Mark Pestronk
Q: I am seriously thinking of selling my travel agency to a much larger one. I think that the best deal for me would be a long-term one, under which the buyer would pay me X% of revenue for a large number of years, which would ensure that I have plenty of money in retirement. Do you agree?
A: I do not recommend long-term buyouts geared to future events ("earnouts"). The odds are very high that the payouts to you will go down because of loss of sales, revenue or profits in the coming years, depending on the earnout formula.
I concur with my industry colleague Bob Sweeney of Innovative Travel Acquisitions, who recommends that the measurement period for earnouts be limited to the one-year period after closing, although the payout can last two or more years. Here is an example of how this formula works effectively:
- The earnout is 50% of the location's revenue (i.e., commissions, fees, overrides and markups) during the 12 months after closing.

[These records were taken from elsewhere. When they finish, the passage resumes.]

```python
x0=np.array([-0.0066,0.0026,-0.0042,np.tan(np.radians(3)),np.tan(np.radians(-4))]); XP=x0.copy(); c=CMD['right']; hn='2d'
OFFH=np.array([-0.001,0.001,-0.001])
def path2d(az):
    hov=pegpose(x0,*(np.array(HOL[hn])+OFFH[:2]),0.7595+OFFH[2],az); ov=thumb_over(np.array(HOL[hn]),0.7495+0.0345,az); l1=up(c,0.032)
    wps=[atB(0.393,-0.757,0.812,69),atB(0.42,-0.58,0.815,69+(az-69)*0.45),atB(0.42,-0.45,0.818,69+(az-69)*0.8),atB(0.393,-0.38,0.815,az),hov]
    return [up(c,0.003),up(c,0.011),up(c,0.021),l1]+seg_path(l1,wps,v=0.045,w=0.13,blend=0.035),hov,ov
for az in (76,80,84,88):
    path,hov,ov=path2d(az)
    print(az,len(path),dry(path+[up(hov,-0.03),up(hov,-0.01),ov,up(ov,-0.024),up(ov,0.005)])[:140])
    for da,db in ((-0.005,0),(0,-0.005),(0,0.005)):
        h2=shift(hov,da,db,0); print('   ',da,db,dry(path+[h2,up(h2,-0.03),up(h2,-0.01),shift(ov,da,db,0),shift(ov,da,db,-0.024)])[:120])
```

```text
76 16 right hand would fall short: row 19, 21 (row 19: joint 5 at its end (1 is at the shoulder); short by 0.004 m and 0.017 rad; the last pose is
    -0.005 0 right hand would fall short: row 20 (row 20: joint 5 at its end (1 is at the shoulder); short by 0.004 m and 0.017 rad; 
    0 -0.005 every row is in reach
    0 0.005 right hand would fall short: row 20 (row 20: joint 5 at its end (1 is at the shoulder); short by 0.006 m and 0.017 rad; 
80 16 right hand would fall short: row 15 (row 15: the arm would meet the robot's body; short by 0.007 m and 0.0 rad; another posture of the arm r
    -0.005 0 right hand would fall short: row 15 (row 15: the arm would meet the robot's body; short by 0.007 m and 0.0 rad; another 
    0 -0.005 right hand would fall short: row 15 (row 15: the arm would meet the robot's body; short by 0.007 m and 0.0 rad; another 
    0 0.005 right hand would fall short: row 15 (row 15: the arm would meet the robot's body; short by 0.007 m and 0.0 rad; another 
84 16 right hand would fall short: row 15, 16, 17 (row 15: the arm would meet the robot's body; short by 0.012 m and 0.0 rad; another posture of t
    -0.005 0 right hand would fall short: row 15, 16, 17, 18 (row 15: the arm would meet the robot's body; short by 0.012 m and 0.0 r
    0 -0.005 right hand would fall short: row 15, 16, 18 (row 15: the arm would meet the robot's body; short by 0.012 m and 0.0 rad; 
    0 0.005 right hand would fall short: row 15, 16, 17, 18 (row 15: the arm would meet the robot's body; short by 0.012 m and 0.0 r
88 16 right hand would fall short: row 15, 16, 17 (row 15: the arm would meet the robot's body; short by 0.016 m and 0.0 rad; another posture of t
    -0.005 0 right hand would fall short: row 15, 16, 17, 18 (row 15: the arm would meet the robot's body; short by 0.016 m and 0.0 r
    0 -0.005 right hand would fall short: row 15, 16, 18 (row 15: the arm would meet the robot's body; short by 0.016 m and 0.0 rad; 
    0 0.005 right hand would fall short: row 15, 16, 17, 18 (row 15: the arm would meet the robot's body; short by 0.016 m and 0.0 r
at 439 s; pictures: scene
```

- The payout is 25% of the revenue each month or quarter during the 12 months after closing.
- At the end the 12 months, the parties can calculate the exact balance remaining, which is then paid in fixed monthly or quarterly installments during the second year after closing.
As long as the earnout measurement period is limited to one year, you can reduce the percentage paid in the first year, and you can extend the fixed installments over more than one year. The key is to limit the earnout measurement period to the year after closing in order to minimize risk for the seller.
My example assumes that your agency has a physical location and that it will remain open during the earnout term. However, the formula can be applied to a client list; an employee and IC list where staff work from home; or even a combination.
Once you get beyond a one-year measurement period, the risk of client attrition rises yearly. If your earnout is based on the profits of your book of business or your location, the risks of increased expenses and other adverse developments make multiyear earnouts extremely risky.
In the Legal Briefs column that ran in the Jan. 20 issue, I listed several legal measures to add to a contract to make it less likely that a seller would lose out during an earnout measurement period due to loss of sales, revenue or profits.
Nevertheless, despite a seller's best efforts to negotiate a favorable contract by limiting the buyer's discretion, risks remain in every earnout, and the longer the earnout-measurement period, the riskier the earnout becomes for the seller.
In practice, it is the buyer who sets the payment terms in most acquisitions, so even if the seller proposes a Sweeney-type formula with a one-year measurement period, the buyer may insist on a longer measurement period. In that case, try to get a larger down payment and minimum guaranteed payment floor in the agreement.